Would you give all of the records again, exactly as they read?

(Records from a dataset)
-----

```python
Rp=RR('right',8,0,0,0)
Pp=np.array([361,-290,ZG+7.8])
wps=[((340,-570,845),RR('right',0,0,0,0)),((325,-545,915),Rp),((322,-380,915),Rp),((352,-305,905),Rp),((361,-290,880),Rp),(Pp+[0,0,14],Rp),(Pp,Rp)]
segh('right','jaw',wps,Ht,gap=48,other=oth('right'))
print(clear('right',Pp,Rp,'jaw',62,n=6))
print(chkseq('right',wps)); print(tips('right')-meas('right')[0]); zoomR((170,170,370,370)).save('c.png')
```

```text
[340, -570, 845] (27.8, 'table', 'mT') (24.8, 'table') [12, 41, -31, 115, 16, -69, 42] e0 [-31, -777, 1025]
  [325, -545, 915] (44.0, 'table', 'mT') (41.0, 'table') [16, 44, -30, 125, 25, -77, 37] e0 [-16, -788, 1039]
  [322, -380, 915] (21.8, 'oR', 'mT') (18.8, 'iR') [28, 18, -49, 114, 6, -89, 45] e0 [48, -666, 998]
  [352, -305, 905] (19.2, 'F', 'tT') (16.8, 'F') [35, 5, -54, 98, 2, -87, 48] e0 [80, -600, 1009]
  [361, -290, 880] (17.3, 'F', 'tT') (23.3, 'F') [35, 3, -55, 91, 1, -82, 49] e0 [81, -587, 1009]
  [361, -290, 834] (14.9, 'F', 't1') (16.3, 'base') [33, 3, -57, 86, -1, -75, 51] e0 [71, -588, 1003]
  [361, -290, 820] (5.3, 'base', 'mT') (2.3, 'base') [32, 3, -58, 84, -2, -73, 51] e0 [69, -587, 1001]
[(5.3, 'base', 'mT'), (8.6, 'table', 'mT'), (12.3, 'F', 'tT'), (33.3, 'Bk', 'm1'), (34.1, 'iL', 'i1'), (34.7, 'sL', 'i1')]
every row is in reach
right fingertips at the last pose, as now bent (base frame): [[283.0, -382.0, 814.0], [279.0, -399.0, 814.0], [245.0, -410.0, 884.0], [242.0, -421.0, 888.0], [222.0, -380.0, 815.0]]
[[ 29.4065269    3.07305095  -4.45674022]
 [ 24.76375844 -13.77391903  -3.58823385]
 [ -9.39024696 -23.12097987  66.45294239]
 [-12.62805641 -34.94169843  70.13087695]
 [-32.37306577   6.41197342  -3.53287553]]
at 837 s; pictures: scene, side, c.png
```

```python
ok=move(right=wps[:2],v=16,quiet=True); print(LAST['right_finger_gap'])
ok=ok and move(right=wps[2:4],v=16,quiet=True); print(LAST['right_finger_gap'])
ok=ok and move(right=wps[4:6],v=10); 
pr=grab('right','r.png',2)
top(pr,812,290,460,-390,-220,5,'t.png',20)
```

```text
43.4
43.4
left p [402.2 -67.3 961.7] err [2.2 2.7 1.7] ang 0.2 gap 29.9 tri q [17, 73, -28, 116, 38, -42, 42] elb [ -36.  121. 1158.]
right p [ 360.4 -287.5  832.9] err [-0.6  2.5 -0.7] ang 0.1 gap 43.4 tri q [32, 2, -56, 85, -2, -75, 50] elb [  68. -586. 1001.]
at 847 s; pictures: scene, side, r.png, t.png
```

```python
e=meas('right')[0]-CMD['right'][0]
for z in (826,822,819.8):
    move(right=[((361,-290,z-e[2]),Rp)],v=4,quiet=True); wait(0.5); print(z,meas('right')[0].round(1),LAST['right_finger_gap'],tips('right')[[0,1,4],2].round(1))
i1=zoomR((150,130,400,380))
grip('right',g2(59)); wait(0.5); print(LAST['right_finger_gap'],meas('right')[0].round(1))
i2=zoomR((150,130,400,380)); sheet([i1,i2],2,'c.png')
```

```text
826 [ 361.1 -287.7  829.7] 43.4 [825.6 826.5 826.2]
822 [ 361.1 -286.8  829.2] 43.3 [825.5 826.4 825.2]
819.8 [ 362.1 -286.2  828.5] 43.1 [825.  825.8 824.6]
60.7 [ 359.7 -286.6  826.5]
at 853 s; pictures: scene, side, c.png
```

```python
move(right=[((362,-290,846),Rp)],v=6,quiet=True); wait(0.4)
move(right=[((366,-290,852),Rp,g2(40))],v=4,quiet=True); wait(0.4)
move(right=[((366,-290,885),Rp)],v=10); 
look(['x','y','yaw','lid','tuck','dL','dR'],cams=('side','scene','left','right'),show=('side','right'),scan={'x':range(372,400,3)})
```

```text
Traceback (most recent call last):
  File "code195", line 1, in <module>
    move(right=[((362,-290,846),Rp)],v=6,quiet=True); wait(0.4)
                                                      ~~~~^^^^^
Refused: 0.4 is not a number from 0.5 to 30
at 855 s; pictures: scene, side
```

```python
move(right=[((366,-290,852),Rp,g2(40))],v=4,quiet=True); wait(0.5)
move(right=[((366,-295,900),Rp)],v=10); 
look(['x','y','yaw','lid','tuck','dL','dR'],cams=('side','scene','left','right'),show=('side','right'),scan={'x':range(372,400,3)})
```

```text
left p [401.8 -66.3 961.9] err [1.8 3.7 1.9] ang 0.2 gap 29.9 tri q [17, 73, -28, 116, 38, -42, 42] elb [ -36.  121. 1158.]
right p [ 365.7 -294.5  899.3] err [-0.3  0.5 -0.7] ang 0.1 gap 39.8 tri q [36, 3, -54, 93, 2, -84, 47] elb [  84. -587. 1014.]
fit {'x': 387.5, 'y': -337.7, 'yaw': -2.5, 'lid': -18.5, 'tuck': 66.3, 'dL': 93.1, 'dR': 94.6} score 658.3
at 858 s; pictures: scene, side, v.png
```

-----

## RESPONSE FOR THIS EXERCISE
```python
Rp=RR('right',8,0,0,0)
Pp=np.array([361,-290,ZG+7.8])
wps=[((340,-570,845),RR('right',0,0,0,0)),((325,-545,915),Rp),((322,-380,915),Rp),((352,-305,905),Rp),((361,-290,880),Rp),(Pp+[0,0,14],Rp),(Pp,Rp)]
segh('right','jaw',wps,Ht,gap=48,other=oth('right'))
print(clear('right',Pp,Rp,'jaw',62,n=6))
print(chkseq('right',wps)); print(tips('right')-meas('right')[0]); zoomR((170,170,370,370)).save('c.png')
```

```text
[340, -570, 845] (27.8, 'table', 'mT') (24.8, 'table') [12, 41, -31, 115, 16, -69, 42] e0 [-31, -777, 1025]
  [325, -545, 915] (44.0, 'table', 'mT') (41.0, 'table') [16, 44, -30, 125, 25, -77, 37] e0 [-16, -788, 1039]
  [322, -380, 915] (21.8, 'oR', 'mT') (18.8, 'iR') [28, 18, -49, 114, 6, -89, 45] e0 [48, -666, 998]
  [352, -305, 905] (19.2, 'F', 'tT') (16.8, 'F') [35, 5, -54, 98, 2, -87, 48] e0 [80, -600, 1009]
  [361, -290, 880] (17.3, 'F', 'tT') (23.3, 'F') [35, 3, -55, 91, 1, -82, 49] e0 [81, -587, 1009]
  [361, -290, 834] (14.9, 'F', 't1') (16.3, 'base') [33, 3, -57, 86, -1, -75, 51] e0 [71, -588, 1003]
  [361, -290, 820] (5.3, 'base', 'mT') (2.3, 'base') [32, 3, -58, 84, -2, -73, 51] e0 [69, -587, 1001]
[(5.3, 'base', 'mT'), (8.6, 'table', 'mT'), (12.3, 'F', 'tT'), (33.3, 'Bk', 'm1'), (34.1, 'iL', 'i1'), (34.7, 'sL', 'i1')]
every row is in reach
right fingertips at the last pose, as now bent (base frame): [[283.0, -382.0, 814.0], [279.0, -399.0, 814.0], [245.0, -410.0, 884.0], [242.0, -421.0, 888.0], [222.0, -380.0, 815.0]]
[[ 29.4065269    3.07305095  -4.45674022]
 [ 24.76375844 -13.77391903  -3.58823385]
 [ -9.39024696 -23.12097987  66.45294239]
 [-12.62805641 -34.94169843  70.13087695]
 [-32.37306577   6.41197342  -3.53287553]]
at 837 s; pictures: scene, side, c.png
```

```python
ok=move(right=wps[:2],v=16,quiet=True); print(LAST['right_finger_gap'])
ok=ok and move(right=wps[2:4],v=16,quiet=True); print(LAST['right_finger_gap'])
ok=ok and move(right=wps[4:6],v=10); 
pr=grab('right','r.png',2)
top(pr,812,290,460,-390,-220,5,'t.png',20)
```

```text
43.4
43.4
left p [402.2 -67.3 961.7] err [2.2 2.7 1.7] ang 0.2 gap 29.9 tri q [17, 73, -28, 116, 38, -42, 42] elb [ -36.  121. 1158.]
right p [ 360.4 -287.5  832.9] err [-0.6  2.5 -0.7] ang 0.1 gap 43.4 tri q [32, 2, -56, 85, -2, -75, 50] elb [  68. -586. 1001.]
at 847 s; pictures: scene, side, r.png, t.png
```

```python
e=meas('right')[0]-CMD['right'][0]
for z in (826,822,819.8):
    move(right=[((361,-290,z-e[2]),Rp)],v=4,quiet=True); wait(0.5); print(z,meas('right')[0].round(1),LAST['right_finger_gap'],tips('right')[[0,1,4],2].round(1))
i1=zoomR((150,130,400,380))
grip('right',g2(59)); wait(0.5); print(LAST['right_finger_gap'],meas('right')[0].round(1))
i2=zoomR((150,130,400,380)); sheet([i1,i2],2,'c.png')
```

```text
826 [ 361.1 -287.7  829.7] 43.4 [825.6 826.5 826.2]
822 [ 361.1 -286.8  829.2] 43.3 [825.5 826.4 825.2]
819.8 [ 362.1 -286.2  828.5] 43.1 [825.  825.8 824.6]
60.7 [ 359.7 -286.6  826.5]
at 853 s; pictures: scene, side, c.png
```

```python
move(right=[((362,-290,846),Rp)],v=6,quiet=True); wait(0.4)
move(right=[((366,-290,852),Rp,g2(40))],v=4,quiet=True); wait(0.4)
move(right=[((366,-290,885),Rp)],v=10); 
look(['x','y','yaw','lid','tuck','dL','dR'],cams=('side','scene','left','right'),show=('side','right'),scan={'x':range(372,400,3)})
```

```text
Traceback (most recent call last):
  File "code195", line 1, in <module>
    move(right=[((362,-290,846),Rp)],v=6,quiet=True); wait(0.4)
                                                      ~~~~^^^^^
Refused: 0.4 is not a number from 0.5 to 30
at 855 s; pictures: scene, side
```

```python
move(right=[((366,-290,852),Rp,g2(40))],v=4,quiet=True); wait(0.5)
move(right=[((366,-295,900),Rp)],v=10); 
look(['x','y','yaw','lid','tuck','dL','dR'],cams=('side','scene','left','right'),show=('side','right'),scan={'x':range(372,400,3)})
```

```text
left p [401.8 -66.3 961.9] err [1.8 3.7 1.9] ang 0.2 gap 29.9 tri q [17, 73, -28, 116, 38, -42, 42] elb [ -36.  121. 1158.]
right p [ 365.7 -294.5  899.3] err [-0.3  0.5 -0.7] ang 0.1 gap 39.8 tri q [36, 3, -54, 93, 2, -84, 47] elb [  84. -587. 1014.]
fit {'x': 387.5, 'y': -337.7, 'yaw': -2.5, 'lid': -18.5, 'tuck': 66.3, 'dL': 93.1, 'dR': 94.6} score 658.3
at 858 s; pictures: scene, side, v.png
```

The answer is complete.